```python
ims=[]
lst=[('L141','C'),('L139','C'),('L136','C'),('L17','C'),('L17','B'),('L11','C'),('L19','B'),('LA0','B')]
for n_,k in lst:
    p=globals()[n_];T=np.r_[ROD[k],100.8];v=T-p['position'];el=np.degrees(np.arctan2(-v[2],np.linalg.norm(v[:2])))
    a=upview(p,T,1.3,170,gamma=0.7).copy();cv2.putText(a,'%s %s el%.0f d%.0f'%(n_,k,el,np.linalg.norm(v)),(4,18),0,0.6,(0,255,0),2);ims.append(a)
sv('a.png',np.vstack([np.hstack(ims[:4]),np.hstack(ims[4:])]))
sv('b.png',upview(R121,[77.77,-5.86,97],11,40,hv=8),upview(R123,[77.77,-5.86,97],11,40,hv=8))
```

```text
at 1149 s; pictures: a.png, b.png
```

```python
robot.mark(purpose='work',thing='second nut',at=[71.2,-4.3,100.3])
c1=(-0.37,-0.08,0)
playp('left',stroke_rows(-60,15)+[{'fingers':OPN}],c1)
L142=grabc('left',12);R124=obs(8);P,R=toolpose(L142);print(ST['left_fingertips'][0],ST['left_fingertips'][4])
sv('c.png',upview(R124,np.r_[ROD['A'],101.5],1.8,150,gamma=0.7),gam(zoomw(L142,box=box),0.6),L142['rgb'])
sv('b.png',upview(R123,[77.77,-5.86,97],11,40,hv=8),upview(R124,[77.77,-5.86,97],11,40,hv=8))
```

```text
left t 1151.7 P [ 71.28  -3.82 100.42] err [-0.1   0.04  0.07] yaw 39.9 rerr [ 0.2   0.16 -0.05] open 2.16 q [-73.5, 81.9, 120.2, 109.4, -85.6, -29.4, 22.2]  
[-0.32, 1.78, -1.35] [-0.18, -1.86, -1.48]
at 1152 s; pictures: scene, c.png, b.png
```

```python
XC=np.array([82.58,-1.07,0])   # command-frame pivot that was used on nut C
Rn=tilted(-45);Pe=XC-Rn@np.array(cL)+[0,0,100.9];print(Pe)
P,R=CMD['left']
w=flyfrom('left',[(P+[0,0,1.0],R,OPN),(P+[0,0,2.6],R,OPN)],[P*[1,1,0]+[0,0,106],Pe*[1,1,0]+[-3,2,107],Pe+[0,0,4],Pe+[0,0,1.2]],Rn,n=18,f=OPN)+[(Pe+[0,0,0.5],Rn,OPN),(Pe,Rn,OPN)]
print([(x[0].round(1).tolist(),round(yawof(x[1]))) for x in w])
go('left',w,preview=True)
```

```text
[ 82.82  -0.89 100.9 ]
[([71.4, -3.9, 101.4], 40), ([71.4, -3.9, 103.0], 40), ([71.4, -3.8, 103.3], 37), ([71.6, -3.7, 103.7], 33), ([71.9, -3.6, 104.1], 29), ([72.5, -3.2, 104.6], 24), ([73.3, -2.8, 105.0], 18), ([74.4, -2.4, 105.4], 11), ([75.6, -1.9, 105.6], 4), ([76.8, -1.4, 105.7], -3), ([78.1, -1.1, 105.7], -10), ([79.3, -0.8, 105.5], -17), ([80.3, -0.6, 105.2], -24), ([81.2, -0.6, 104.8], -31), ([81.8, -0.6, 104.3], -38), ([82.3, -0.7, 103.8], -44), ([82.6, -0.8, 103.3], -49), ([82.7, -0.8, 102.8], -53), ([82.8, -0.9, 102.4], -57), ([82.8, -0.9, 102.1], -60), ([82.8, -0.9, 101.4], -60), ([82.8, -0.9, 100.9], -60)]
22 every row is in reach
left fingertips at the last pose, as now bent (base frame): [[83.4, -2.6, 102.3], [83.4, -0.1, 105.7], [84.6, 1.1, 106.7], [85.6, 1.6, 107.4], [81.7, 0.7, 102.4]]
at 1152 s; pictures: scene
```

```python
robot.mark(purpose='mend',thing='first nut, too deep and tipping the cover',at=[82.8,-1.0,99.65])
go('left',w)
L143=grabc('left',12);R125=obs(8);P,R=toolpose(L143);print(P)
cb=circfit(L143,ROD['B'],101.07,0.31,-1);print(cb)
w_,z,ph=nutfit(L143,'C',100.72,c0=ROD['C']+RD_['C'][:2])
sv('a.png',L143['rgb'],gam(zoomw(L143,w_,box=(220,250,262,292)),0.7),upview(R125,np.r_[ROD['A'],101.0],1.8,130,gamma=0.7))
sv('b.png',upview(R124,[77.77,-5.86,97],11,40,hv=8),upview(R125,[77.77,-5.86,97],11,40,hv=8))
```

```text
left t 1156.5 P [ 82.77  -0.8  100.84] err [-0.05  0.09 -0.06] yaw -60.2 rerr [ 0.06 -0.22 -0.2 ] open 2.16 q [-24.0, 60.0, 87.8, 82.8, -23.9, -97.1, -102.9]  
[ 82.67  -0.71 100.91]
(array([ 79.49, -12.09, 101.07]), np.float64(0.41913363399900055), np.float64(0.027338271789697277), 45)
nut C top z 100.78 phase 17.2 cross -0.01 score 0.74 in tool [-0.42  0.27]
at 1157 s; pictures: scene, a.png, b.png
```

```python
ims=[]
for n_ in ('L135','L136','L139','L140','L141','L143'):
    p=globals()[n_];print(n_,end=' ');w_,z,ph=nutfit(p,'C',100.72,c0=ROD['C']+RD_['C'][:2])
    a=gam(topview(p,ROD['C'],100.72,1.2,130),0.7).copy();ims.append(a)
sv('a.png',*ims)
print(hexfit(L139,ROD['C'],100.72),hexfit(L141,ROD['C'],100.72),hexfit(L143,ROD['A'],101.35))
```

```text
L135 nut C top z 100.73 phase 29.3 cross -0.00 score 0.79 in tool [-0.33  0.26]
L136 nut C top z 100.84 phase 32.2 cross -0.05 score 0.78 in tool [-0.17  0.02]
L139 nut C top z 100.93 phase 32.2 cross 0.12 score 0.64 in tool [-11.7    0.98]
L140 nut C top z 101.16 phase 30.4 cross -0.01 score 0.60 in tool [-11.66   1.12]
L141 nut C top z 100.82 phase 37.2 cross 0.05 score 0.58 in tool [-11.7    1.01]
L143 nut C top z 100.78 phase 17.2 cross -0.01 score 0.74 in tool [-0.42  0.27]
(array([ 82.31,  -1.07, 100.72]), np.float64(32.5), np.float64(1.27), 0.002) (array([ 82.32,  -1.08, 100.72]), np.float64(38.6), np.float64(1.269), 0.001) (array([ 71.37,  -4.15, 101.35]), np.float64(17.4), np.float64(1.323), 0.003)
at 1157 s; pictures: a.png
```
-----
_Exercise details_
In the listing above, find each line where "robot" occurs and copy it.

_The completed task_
robot.mark(purpose='work',thing='second nut',at=[71.2,-4.3,100.3])
robot.mark(purpose='mend',thing='first nut, too deep and tipping the cover',at=[82.8,-1.0,99.65])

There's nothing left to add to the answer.